These 3 Top Stocks Are Ready to Lead Again in 2016

At the beginning of the year, the three best-performing stocks of 2015 were showing signs of technical fatigue, and the charts suggested they were preparing for a correction. Shares of Netflix (NFLX) , Amazon (AMZN)  and Activision Blizzard (ATVI) went on to decline 30% over the next month, but since making their February lows, they've formed important basing patterns, indicating that the corrective action is over and they are ready to return to their previous positive trends.

These stocks have a history of leadership and outperformance, and the formation of the important technical reversal patterns and confirmed breakouts detailed in the following analysis is key to the sustainability and progression of the recent positive price action in the broader market.

Activision Blizzard

 

At the end of last year, Activision was moving in a small horizontal channel above a four-month rising trend line.

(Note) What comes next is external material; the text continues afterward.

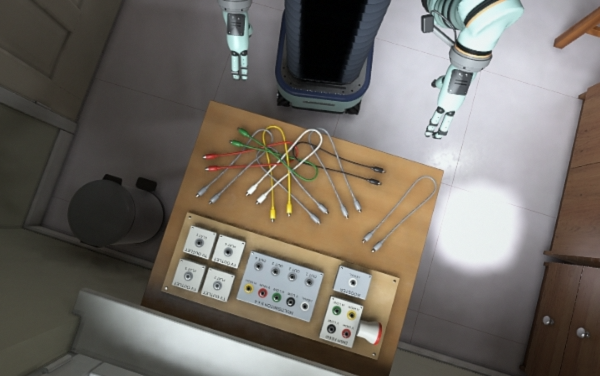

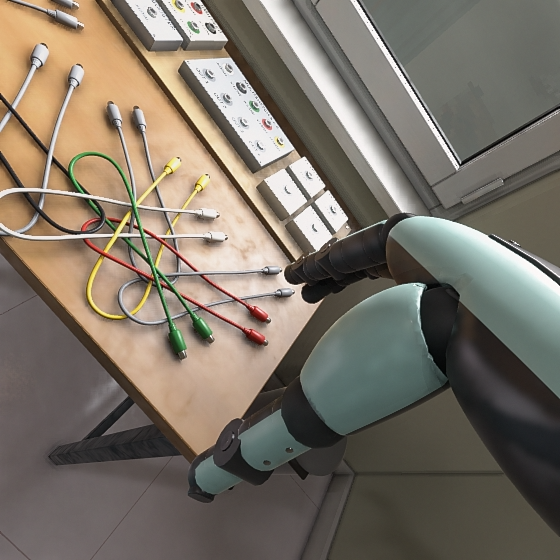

At the same time, moving average convergence/divergence was in bearish divergence to the price action, and Chaikin money flow had dipped into negative territory. The stock broke below the uptrend line and its 50-day moving average, quickly dropping under the 200-day average before forming a large hammer candle that marked the end of the decline.

Since then, it's formed a cup and handle reversal pattern below rim line resistance, currently intersecting in the $33 area with the 50-day moving average. In contrast to the technical action at the start of the pullback, daily moving average convergence/divergence, which is overlaid on a weekly histogram of the oscillator, is now trending higher on both timeframes. The aroon indicator, designed to identify shifts in the direction of trend by green over red line crossovers, has made a bullish crossover, and Chaikin money flow is in positive territory.

A successful pattern breakout projects a price target that retests the old highs.


Netflix

The Netflix decline also began after the 50-day average and a support line were taken out. The stock went on to drop below the 200-day average before forming the bottom of its own cup and handle pattern with rim line resistance at the $95 level. It was able to move above pattern resistance and retake the 50-day moving average and then come back and hold the former resistance-now-support level, a successful retest which is generally considered a healthy technical sign.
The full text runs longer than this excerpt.